Manganese silyl dihydride complexes [(dmpe)2MnH2(SiHR2)] {R = Ph (18Ph2) or Et (18Et2)} and [(dmpe)2MnH2(SiH2R)] {R = Ph (18Ph) or nBu (18Bu)} were generated by exposure of silylene hydride complexes, [(dmpe)2MnH(=SiR2)] (16R2), and disilyl hydride complexes, [(dmpe)2MnH(SiH2R)2] (20R), respectively, to H2 at room temperature. In solution, 18R and 18R2 exist as an equilibrium mixture of a central isomer with a meridional H–Si–H arrangement of the silyl and hydride ligands {this isomer may be considered to contain an η3-coordinated silicate (H2SiR3–) anion}, and a transHSi isomer with trans-disposed hydride and nonclassical hydrosilane ligands (the latter is the result of significant but incomplete hydrosilane oxidative addition). Additionally, DFT calculations indicate the thermodynamic accessibility of lateralH2 and transH2 isomers with cis- and trans-disposed silyl and dihydrogen ligands, respectively. Compounds 18Ph2 and 18Ph crystallized as the central isomer, whereas 18Bu crystallized as the transHSi isomer. Bonding in the central and transHSi isomers of 18R and 18R2 was further investigated through 29Si_edited 1H–1H COSY solution NMR experiments to determine both the sign and magnitude of J29Si,1H coupling (negative and positive values of J29Si,1H are indicative of dominant 1-bond and 2-bond coupling, respectively). These experiments afforded J29Si,1H coupling constants of –47 Hz for η3-(H2SiR3) in the central isomer of 18Et2 (calcd. –40 to –47 for 18R and 18R2), –38 to –54 Hz for η2-(R3Si–H) in the transHSi isomer of 18R and 18R2 (calcd. –26 to –47 Hz), and 5 to 9 Hz for the terminal manganese hydride ligand in the transHSi isomer of 18Et2, 18Ph, and 18Bu (calcd. 12 to 14 Hz for 18R and 18R2), experimentally supporting the nonclassical nature of bonding in the central and transHSi isomers.

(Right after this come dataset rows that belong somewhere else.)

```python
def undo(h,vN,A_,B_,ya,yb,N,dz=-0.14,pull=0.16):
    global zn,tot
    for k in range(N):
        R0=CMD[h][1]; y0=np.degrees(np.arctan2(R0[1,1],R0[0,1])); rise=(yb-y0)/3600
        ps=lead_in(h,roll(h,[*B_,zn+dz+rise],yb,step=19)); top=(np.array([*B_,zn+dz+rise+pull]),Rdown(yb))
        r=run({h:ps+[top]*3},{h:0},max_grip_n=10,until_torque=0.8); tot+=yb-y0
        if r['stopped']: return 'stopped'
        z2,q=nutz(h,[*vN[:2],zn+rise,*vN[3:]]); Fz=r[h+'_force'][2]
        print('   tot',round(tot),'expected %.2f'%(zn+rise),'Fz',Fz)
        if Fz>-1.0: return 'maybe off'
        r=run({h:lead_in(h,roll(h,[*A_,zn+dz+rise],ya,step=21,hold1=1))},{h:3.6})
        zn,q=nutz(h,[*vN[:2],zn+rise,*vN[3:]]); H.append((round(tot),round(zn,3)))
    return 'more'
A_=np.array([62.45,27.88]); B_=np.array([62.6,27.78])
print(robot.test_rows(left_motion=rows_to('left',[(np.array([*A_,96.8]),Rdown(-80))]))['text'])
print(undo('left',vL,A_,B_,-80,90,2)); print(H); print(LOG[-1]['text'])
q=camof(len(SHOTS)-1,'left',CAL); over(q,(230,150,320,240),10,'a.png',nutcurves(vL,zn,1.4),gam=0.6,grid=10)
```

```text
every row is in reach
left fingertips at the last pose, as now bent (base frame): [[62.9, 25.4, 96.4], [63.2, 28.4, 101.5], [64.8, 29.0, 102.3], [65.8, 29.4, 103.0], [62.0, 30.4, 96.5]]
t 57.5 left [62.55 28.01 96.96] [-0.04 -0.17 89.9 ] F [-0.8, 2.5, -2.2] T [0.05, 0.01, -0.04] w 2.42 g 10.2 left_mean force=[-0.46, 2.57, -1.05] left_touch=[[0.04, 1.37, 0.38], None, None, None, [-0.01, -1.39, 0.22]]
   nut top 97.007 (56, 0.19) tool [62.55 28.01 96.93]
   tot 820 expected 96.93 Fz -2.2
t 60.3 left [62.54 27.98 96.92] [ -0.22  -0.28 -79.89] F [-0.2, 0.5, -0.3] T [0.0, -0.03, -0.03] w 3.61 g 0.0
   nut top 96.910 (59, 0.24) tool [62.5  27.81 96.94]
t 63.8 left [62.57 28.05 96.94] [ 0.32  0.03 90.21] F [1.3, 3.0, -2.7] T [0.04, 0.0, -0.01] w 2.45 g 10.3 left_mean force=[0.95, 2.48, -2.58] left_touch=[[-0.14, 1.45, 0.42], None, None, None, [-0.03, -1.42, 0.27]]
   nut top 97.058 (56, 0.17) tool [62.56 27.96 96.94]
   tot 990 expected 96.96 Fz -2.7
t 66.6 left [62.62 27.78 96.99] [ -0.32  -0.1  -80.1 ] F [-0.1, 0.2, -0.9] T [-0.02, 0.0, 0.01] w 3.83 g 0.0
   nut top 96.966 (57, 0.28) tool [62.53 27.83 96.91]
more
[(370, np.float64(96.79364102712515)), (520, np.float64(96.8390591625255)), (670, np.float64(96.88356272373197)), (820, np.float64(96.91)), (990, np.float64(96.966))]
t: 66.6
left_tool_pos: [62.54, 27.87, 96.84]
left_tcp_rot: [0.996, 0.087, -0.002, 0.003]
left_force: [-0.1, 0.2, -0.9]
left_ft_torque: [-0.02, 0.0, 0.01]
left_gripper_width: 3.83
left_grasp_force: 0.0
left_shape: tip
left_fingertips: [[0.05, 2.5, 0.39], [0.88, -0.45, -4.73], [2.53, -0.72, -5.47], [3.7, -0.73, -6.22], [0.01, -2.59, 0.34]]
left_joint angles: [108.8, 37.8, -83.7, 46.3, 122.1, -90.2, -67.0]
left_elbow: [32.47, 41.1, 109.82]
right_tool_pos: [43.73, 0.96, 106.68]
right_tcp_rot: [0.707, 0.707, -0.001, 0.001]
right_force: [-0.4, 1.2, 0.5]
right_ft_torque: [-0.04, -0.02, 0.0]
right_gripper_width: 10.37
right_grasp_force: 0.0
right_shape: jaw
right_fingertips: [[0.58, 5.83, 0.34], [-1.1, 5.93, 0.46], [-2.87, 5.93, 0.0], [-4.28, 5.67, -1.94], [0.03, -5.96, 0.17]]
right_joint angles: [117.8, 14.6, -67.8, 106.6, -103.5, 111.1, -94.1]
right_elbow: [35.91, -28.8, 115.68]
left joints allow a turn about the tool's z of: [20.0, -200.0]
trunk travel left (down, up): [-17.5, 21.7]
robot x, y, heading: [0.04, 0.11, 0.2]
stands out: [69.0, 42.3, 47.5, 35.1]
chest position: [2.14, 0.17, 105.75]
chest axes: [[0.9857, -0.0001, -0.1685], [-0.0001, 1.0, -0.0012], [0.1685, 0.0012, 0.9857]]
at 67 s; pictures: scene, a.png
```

Exposure of disilyl hydride complexes 20R to diisopropylcarbodiimide {C(NiPr)2} afforded manganese(I) amidinylsilyl complexes [(dmpe)2Mn{κ2-SiHR(NiPrCHNiPr)}] {R = Ph (25Ph,H) or nBu (25Bu,H)}. DFT calculations and analysis of XRD bond metrics suggest that the structure of 25R,H involves a contribution from a resonance structure featuring a neutral base-stabilized silylene and an anionic amido donor on manganese. Reactions of 20R, as well as the silylene hydride complex 16Et2, with CO2 yielded the manganese(I) formate complex trans-[(dmpe)2Mn(CO)(κ1-O2CH)] (26), with a polysiloxane byproduct. Compound 26 was found to undergo reversible CO2 elimination at room temperature, and was only stable under an atmosphere of CO2. Complexes 25R,H and 26 were crystallographically characterized.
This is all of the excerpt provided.